Line Skipping from the Horses Mouth!

So I covered pixel binning with CCD sensors, but line skipping was harder to investigate. Mostly because companies that did it, didn’t want to talk about it, and the ones that did talk, talked about how they fixed it. But what is it, and what does it mean to not have it?

After lots of trolling around, and getting vague, none definitive posts. I took what I learnt and asked the leader in sensors directly, Sony. I would have prefered to talk to an engineer, but I feel I got to talk to a knowledgable member of the Alpha team at Sony.

Let me start by quoting, “I’ve not seen almost any quantitative statements that show the improvement”, in relation to full sensor read out that they do, compared to competitors, but adamant that it is better for their alpha line.

The way that Sony does it, definitively stated “less moiré and jaggies“, and ” improvements in video quality (especially noise)” (even going as far to say that it will “exhibit higher resolution”…somehow).
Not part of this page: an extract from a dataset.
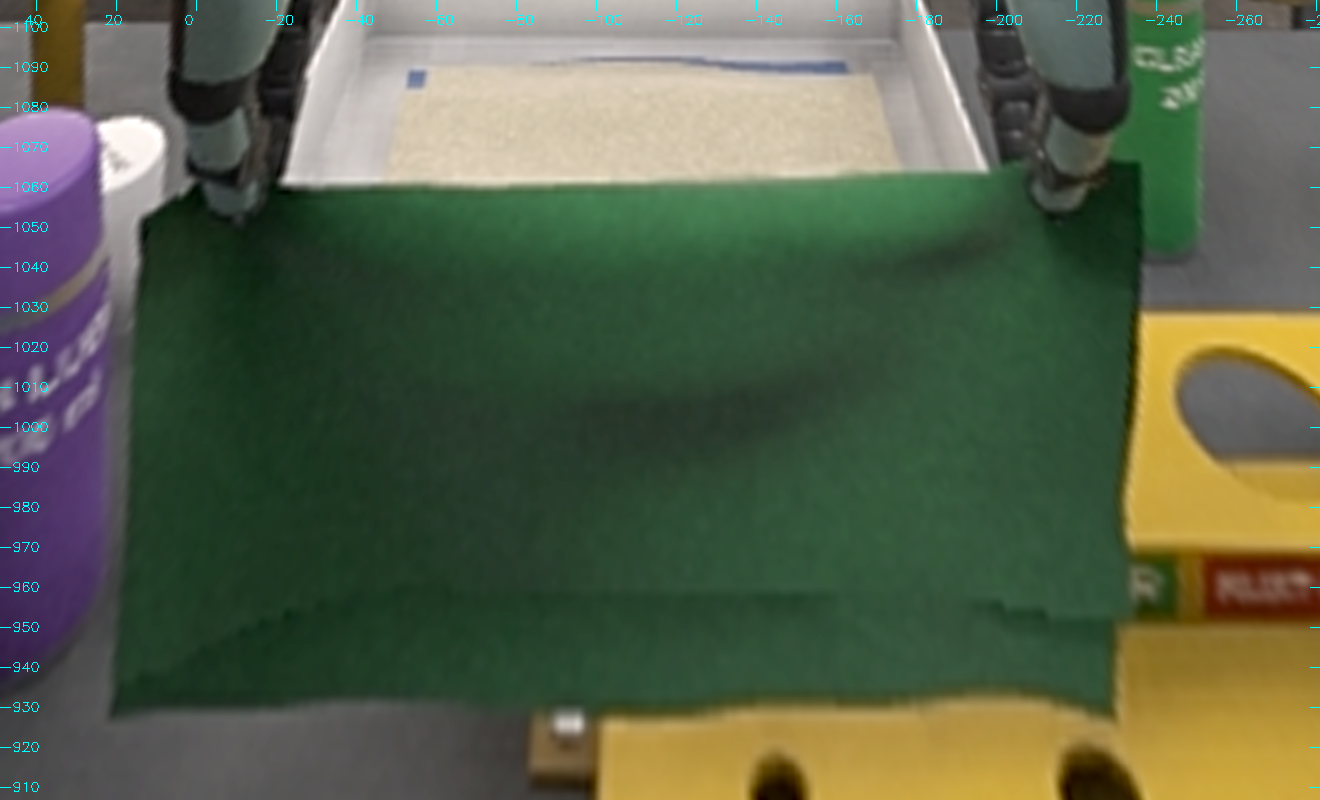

With the way they described how their system of oversampling works, takes the average of pixels in a given area (divided up so every pixel gets used on the sensor) and gives a result. This averages out anomalous signals, known as ISO noise, and give a better representation of the real signal.

Averaging out the pixels to one pixel, works in a similar way to chroma subsampling (explained here), but keeping full resolution. Though primarily used to deal with aliasing, it works differently to a low pass filter, which deals with aliasing by effectively blurring the image.

Their α7R II, in super 35 crop mode, recording 4k (actually UHD) would approximately average every 3rd column and row would be averaged with the next one.
Black pixels are straight samples, and the red are averaged along the yellow line, where the question mark should be averaged around to all adjacent pixels.

The resulting information from the full sensor readout, goes into chroma sub sampling for compression. So in short, it’ll give you reduced noise, moire, and aliasing similarly to a low pass filter, but sharper. It is up to you to see if the camera still has a low pass filter, and to see if you think it improves or hinders the image. As always, if you think the image looks good, then it is good, don’t just blindly follow marketing jargon.